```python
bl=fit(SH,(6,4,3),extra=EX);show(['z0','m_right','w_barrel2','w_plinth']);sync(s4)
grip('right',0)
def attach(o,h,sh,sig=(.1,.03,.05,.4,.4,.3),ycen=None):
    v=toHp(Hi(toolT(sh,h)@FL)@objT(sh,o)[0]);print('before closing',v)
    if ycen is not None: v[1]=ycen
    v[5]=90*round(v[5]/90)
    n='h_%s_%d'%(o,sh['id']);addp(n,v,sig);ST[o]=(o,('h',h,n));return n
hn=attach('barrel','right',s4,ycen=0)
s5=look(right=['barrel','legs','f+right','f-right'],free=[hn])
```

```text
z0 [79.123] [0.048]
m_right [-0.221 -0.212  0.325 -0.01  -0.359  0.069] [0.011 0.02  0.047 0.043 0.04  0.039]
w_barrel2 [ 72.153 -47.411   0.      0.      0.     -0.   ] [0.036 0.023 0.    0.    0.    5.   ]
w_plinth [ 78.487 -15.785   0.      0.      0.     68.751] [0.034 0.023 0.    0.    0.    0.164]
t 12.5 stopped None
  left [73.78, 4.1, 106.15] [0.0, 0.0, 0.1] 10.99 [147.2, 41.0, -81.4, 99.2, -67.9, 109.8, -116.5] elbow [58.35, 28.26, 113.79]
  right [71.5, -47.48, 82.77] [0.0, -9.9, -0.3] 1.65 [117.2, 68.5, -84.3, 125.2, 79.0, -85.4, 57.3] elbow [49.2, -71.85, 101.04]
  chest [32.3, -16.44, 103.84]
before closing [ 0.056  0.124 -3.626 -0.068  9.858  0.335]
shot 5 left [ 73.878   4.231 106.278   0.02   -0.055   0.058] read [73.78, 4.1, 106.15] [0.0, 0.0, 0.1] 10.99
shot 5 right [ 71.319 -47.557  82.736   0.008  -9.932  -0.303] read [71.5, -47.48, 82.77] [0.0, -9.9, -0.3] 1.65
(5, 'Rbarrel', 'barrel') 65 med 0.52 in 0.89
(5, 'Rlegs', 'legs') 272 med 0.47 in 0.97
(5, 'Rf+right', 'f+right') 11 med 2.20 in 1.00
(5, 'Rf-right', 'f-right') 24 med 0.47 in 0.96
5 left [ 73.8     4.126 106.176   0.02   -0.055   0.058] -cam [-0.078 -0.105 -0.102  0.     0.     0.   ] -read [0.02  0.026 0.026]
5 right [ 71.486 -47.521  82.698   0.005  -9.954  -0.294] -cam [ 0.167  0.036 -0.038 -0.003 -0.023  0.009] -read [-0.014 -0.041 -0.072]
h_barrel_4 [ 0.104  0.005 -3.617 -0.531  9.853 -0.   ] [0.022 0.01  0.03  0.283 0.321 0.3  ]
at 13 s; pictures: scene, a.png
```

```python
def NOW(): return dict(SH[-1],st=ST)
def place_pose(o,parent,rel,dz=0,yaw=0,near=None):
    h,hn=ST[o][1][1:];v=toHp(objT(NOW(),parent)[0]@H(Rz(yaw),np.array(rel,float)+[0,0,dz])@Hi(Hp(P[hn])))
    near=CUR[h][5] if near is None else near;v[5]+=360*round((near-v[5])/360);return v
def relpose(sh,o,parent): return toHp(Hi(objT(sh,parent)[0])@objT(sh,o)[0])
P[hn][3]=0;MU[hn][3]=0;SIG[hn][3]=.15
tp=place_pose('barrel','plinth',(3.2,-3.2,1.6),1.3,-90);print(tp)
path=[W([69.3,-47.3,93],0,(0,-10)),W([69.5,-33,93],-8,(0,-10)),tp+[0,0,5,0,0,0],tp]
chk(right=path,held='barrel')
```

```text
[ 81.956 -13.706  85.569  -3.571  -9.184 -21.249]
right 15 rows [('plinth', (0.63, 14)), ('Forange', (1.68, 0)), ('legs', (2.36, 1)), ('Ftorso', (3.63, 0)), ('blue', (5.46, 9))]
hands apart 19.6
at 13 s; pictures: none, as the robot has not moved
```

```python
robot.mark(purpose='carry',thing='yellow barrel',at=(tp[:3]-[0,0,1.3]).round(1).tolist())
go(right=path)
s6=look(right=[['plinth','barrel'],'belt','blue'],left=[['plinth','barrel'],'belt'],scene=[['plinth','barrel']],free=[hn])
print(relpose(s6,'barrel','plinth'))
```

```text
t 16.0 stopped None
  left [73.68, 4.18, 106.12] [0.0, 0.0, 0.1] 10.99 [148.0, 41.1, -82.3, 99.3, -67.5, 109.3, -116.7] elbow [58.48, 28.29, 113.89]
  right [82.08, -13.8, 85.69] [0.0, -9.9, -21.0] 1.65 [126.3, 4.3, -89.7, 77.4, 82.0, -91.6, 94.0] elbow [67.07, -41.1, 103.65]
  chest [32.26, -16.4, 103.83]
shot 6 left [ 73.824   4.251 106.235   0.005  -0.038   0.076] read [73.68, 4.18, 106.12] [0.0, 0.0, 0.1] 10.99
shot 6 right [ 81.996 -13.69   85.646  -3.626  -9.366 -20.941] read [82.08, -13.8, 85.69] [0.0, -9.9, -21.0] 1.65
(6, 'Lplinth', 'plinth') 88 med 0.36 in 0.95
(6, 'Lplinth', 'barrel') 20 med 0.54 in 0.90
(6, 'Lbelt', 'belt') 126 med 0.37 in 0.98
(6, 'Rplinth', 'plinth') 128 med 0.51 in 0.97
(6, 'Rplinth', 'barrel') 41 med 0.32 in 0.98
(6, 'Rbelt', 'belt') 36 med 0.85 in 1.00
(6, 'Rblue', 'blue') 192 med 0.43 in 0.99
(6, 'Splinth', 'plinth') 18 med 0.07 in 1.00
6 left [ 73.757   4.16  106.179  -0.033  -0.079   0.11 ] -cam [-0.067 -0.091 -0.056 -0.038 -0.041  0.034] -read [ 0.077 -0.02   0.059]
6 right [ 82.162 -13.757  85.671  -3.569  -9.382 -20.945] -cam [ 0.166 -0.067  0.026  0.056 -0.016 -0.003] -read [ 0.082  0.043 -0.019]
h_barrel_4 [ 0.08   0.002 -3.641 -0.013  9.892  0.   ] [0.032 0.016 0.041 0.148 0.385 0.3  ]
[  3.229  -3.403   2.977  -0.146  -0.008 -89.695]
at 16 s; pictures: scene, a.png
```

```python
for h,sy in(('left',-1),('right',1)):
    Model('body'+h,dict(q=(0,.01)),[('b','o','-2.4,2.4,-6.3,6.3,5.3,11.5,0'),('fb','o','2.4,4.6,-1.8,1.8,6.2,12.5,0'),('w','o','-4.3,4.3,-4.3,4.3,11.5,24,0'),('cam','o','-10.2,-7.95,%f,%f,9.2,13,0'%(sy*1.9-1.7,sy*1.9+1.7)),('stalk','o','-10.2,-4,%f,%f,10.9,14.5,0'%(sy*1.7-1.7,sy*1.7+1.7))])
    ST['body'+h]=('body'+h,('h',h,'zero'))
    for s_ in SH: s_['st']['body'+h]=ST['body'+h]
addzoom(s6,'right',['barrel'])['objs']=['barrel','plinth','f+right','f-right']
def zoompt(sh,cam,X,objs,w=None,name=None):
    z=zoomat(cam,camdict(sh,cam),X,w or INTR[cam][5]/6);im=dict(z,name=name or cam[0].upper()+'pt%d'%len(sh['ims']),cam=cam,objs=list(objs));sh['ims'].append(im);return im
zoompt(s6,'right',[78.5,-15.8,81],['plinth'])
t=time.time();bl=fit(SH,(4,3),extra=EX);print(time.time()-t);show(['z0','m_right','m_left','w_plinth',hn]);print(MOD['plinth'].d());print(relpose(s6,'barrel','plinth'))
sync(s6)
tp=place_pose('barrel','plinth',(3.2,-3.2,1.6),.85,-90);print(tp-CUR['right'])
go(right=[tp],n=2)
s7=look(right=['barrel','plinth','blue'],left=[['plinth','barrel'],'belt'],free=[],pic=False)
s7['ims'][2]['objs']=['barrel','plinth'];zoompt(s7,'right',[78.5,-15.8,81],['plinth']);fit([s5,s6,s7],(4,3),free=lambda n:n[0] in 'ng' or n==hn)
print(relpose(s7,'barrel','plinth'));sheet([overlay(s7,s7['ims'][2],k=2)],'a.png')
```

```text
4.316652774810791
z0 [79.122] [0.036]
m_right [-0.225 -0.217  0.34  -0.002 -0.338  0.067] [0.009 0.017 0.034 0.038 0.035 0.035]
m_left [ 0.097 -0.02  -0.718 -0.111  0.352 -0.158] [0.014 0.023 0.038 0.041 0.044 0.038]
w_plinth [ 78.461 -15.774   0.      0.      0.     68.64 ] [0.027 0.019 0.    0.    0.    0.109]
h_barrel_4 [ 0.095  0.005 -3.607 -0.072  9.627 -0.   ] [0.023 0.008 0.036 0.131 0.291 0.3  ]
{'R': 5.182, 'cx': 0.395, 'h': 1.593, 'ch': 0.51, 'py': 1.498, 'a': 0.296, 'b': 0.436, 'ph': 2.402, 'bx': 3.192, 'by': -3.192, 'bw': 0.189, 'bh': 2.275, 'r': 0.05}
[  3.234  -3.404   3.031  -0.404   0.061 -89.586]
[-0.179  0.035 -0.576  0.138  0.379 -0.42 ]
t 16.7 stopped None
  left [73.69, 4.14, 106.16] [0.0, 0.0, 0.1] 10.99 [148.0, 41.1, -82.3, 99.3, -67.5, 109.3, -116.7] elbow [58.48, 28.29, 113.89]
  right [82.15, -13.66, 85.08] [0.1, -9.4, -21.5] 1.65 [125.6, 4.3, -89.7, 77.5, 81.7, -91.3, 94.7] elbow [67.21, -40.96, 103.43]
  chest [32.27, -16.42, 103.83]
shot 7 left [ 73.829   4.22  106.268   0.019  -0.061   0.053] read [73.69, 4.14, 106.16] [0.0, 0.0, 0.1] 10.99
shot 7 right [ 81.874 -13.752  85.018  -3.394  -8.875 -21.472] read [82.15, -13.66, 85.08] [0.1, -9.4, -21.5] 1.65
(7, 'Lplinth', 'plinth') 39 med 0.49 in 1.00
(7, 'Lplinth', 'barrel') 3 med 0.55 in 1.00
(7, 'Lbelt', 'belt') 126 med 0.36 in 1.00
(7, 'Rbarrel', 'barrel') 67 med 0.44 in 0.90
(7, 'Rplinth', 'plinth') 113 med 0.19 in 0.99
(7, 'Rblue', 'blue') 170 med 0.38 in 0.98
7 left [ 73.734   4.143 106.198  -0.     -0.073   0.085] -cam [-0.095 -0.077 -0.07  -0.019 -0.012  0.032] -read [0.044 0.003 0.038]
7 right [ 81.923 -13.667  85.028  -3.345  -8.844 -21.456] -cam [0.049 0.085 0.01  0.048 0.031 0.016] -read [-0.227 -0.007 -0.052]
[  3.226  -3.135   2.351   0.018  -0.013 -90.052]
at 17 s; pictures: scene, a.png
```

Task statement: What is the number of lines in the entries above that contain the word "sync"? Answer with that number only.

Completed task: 2